On the panel now, only David Moran and Killian Young have more than one All-Ireland medal. Of the team that started the 2014 All-Ireland final against Donegal, just eight were on duty when their season ended in the final round of the 'Super 8s' in August.

Throw in the fact that Kerry and Fitzmaurice blooded seven SFC debutants this year and the likelihood that another handful will be given a chance in 2019 and the scale of the job at hand starts to become clear.

In his introductory media briefing Keane acknowledged there was work to do. Kerry have opted against entering the McGrath Cup this time around so his first game in charge will come when All-Ireland finalists Tyrone visit Kerry.

"What represents success next year? My first priority is to sit down as a management, put some kind of a panel together and start cracking on from there and creating some bit of a structure to our team, the way we want to play and see where we go from there," Keane said.

"Whether it's minor or senior, you are dealing with people. It is about man-management. Are you dealing with more expectation? I think yes, there is no doubt about that.
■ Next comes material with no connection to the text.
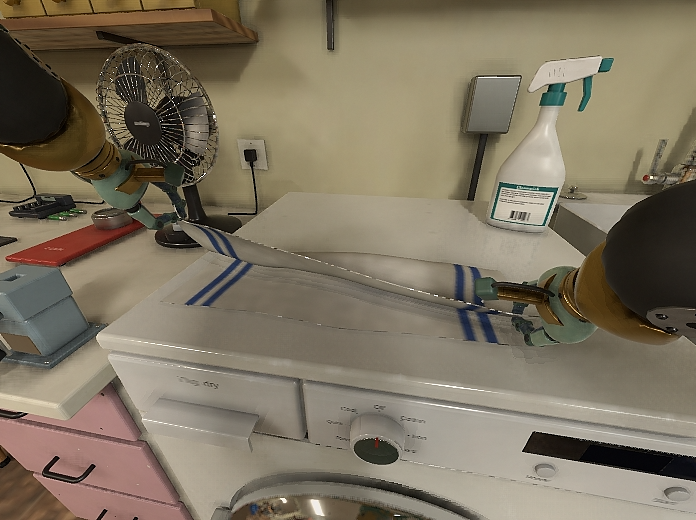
There is more expectation.

"It is probably a big job, there were seven debutants last year, plus a few more going out the door now. And does that mean there will be a couple more introduced again next year? It will only be in the fullness of time when we get everyone in that we will see where we are at."

Where they are at and where they will be expected to be might become two very different things over the next couple of seasons. Five All-Ireland minor titles in a row have a way of lifting expectations.

The top brass in the county have called for patience. The rebuilding job they are undertaking underlines that need.